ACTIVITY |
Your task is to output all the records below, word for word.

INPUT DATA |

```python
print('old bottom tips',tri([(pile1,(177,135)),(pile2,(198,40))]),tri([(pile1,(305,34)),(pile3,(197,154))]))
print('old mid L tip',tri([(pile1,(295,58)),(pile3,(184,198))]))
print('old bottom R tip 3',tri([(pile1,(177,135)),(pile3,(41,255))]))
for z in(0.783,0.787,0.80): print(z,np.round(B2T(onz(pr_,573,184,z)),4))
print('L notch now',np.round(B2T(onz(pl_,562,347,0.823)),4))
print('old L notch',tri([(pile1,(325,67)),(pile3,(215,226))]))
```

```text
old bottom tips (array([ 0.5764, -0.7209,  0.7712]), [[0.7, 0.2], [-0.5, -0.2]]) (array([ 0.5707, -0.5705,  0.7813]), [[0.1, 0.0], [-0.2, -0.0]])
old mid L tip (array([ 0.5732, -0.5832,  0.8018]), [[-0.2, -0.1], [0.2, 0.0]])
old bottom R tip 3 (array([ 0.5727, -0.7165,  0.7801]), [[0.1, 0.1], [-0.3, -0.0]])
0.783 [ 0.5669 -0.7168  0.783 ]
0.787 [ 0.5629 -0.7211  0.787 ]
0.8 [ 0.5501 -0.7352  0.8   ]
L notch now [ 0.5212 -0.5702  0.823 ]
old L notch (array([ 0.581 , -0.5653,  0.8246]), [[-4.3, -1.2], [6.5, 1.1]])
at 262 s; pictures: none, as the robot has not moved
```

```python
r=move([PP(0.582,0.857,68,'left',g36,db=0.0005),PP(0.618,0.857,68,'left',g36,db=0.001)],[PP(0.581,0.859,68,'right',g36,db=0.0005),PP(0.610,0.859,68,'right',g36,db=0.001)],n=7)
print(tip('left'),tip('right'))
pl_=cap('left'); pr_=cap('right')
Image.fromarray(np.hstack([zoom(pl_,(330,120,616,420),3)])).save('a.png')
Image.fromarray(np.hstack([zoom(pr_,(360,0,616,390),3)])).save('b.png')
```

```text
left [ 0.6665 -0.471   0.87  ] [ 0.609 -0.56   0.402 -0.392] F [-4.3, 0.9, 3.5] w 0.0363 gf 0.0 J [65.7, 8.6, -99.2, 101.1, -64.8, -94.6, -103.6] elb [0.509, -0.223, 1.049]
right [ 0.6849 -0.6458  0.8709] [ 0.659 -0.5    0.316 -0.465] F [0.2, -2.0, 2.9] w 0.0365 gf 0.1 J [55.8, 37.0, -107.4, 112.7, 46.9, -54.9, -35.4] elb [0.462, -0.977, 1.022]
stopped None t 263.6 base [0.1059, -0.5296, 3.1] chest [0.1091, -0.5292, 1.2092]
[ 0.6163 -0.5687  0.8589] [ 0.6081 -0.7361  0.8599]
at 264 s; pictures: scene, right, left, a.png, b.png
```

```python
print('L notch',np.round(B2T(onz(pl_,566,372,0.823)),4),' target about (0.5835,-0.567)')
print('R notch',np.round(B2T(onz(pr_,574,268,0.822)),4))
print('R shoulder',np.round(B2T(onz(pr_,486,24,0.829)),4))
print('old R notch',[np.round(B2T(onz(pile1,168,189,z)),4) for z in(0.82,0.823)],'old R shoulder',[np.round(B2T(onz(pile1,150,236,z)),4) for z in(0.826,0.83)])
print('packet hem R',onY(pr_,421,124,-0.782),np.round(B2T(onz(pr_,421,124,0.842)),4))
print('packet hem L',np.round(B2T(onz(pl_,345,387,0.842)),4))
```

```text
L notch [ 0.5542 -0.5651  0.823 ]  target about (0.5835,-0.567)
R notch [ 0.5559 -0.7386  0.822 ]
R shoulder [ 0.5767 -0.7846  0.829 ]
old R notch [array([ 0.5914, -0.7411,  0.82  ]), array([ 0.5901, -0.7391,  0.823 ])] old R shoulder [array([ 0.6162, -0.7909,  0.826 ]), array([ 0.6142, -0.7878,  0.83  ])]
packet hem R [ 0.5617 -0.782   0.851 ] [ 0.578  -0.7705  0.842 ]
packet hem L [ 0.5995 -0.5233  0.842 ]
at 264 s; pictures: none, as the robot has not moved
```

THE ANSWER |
```python
print('old bottom tips',tri([(pile1,(177,135)),(pile2,(198,40))]),tri([(pile1,(305,34)),(pile3,(197,154))]))
print('old mid L tip',tri([(pile1,(295,58)),(pile3,(184,198))]))
print('old bottom R tip 3',tri([(pile1,(177,135)),(pile3,(41,255))]))
for z in(0.783,0.787,0.80): print(z,np.round(B2T(onz(pr_,573,184,z)),4))
print('L notch now',np.round(B2T(onz(pl_,562,347,0.823)),4))
print('old L notch',tri([(pile1,(325,67)),(pile3,(215,226))]))
```

```text
old bottom tips (array([ 0.5764, -0.7209,  0.7712]), [[0.7, 0.2], [-0.5, -0.2]]) (array([ 0.5707, -0.5705,  0.7813]), [[0.1, 0.0], [-0.2, -0.0]])
old mid L tip (array([ 0.5732, -0.5832,  0.8018]), [[-0.2, -0.1], [0.2, 0.0]])
old bottom R tip 3 (array([ 0.5727, -0.7165,  0.7801]), [[0.1, 0.1], [-0.3, -0.0]])
0.783 [ 0.5669 -0.7168  0.783 ]
0.787 [ 0.5629 -0.7211  0.787 ]
0.8 [ 0.5501 -0.7352  0.8   ]
L notch now [ 0.5212 -0.5702  0.823 ]
old L notch (array([ 0.581 , -0.5653,  0.8246]), [[-4.3, -1.2], [6.5, 1.1]])
at 262 s; pictures: none, as the robot has not moved
```

```python
r=move([PP(0.582,0.857,68,'left',g36,db=0.0005),PP(0.618,0.857,68,'left',g36,db=0.001)],[PP(0.581,0.859,68,'right',g36,db=0.0005),PP(0.610,0.859,68,'right',g36,db=0.001)],n=7)
print(tip('left'),tip('right'))
pl_=cap('left'); pr_=cap('right')
Image.fromarray(np.hstack([zoom(pl_,(330,120,616,420),3)])).save('a.png')
Image.fromarray(np.hstack([zoom(pr_,(360,0,616,390),3)])).save('b.png')
```

```text
left [ 0.6665 -0.471   0.87  ] [ 0.609 -0.56   0.402 -0.392] F [-4.3, 0.9, 3.5] w 0.0363 gf 0.0 J [65.7, 8.6, -99.2, 101.1, -64.8, -94.6, -103.6] elb [0.509, -0.223, 1.049]
right [ 0.6849 -0.6458  0.8709] [ 0.659 -0.5    0.316 -0.465] F [0.2, -2.0, 2.9] w 0.0365 gf 0.1 J [55.8, 37.0, -107.4, 112.7, 46.9, -54.9, -35.4] elb [0.462, -0.977, 1.022]
stopped None t 263.6 base [0.1059, -0.5296, 3.1] chest [0.1091, -0.5292, 1.2092]
[ 0.6163 -0.5687  0.8589] [ 0.6081 -0.7361  0.8599]
at 264 s; pictures: scene, right, left, a.png, b.png
```

```python
print('L notch',np.round(B2T(onz(pl_,566,372,0.823)),4),' target about (0.5835,-0.567)')
print('R notch',np.round(B2T(onz(pr_,574,268,0.822)),4))
print('R shoulder',np.round(B2T(onz(pr_,486,24,0.829)),4))
print('old R notch',[np.round(B2T(onz(pile1,168,189,z)),4) for z in(0.82,0.823)],'old R shoulder',[np.round(B2T(onz(pile1,150,236,z)),4) for z in(0.826,0.83)])
print('packet hem R',onY(pr_,421,124,-0.782),np.round(B2T(onz(pr_,421,124,0.842)),4))
print('packet hem L',np.round(B2T(onz(pl_,345,387,0.842)),4))
```

```text
L notch [ 0.5542 -0.5651  0.823 ]  target about (0.5835,-0.567)
R notch [ 0.5559 -0.7386  0.822 ]
R shoulder [ 0.5767 -0.7846  0.829 ]
old R notch [array([ 0.5914, -0.7411,  0.82  ]), array([ 0.5901, -0.7391,  0.823 ])] old R shoulder [array([ 0.6162, -0.7909,  0.826 ]), array([ 0.6142, -0.7878,  0.83  ])]
packet hem R [ 0.5617 -0.782   0.851 ] [ 0.578  -0.7705  0.842 ]
packet hem L [ 0.5995 -0.5233  0.842 ]
at 264 s; pictures: none, as the robot has not moved
```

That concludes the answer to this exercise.